In March, the Tuesday Noon Academy, a series of noontime lectures covering a variety of topics, features curator, Diana du Pont, professors Stephen L. Glass, K. Kim-Trang Tran, and Sheila Walker. Each lecture begins promptly at 12:00 p.m. in the Hampton Room of the Malott Commons on the 51猎奇入口 campus. Sponsored by the Elizabeth Hubert Malott Commons, this series is free and open to the public. Guests may bring their own lunch or purchase a lunch at the Malott Commons Dining Hall, which opens at 11:15 a.m. Doors to the Hampton Room open at11:45 a.m. Coffee and dessert are provided. For additional program information, please call the Malott Commons Office, (909) 607-8508.
With 51猎奇入口 professors, administrators, and invited guests as featured speakers, the Tuesday Noon Academy explores a broad range of subject matters, including science, music, politics, and art among others. Scheduled speakers and topics for March are:
On March 2, Diana du Pont, 51猎奇入口 ’75, curator of Modern and Contemporary Art for the Santa Barbara Museum of Art, will lecture on “Art of the Americas: Latin America and the United States, 1800 to Now!.” du Pont was curator for the photography department at the San Francisco Museum of Modern Art. She also organized exhibitions at the University Art Museum at California State University, Long Beach before becoming a curator at the Santa Barbara Museum of Art in 1992.

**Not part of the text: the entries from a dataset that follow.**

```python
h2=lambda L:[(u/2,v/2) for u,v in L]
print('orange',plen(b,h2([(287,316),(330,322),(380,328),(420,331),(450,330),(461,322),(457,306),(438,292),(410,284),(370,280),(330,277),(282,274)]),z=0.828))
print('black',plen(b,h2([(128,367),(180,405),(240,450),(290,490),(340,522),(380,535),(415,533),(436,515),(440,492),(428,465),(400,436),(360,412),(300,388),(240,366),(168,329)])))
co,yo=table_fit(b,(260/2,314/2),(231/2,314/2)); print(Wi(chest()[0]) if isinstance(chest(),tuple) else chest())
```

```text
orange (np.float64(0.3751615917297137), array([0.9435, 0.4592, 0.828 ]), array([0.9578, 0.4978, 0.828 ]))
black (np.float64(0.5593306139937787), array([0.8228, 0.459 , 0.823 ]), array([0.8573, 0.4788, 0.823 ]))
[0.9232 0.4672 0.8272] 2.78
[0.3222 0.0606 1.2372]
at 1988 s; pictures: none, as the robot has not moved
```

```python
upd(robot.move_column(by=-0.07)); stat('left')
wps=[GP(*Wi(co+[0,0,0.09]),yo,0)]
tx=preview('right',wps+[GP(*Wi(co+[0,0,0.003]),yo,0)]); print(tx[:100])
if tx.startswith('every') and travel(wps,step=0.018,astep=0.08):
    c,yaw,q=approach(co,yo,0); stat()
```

On March 23, Stephen L. Glass, the John A. McCarthy Professor of Classics & Classical Archaeology at Pitzer College will address “Wrestling With the Ancient Olympics: Some Quadrennially Pertinent Observations.” Glass’ knowledge is extensive, ranging from classical mythology and religion to ancient and modern Greek. He has done extensive fieldwork in Greece, at sites and sanctuaries where agnostic interest of Greeks are evinced.
On March 23, assistant professor of art at 51猎奇入口, K. Kim-Trang Tran presents “Call Me Sugar.” Tran is currently completing a collaborative project with Karl Mihail titled Gene Genies Worldwide as well as independently creating a narrative film about her mother. Her Blindness Series, which explores the metaphors of blindness, has been shown at the Museum of Modern Art, the Whitney Museum of Modern Art, and the Robert Flaherty Film Seminar.
On March 30, Sheila Walker, associate professor of psychology at 51猎奇入口, will be lecturing on “Hoochie Mamas and Chicken Heads: Life Stories of African American Adolescent Girls.” Walker is currently researching how gender, race, and class converge to structure distinct development contexts for African-American female adolescents in three socio-economic groups.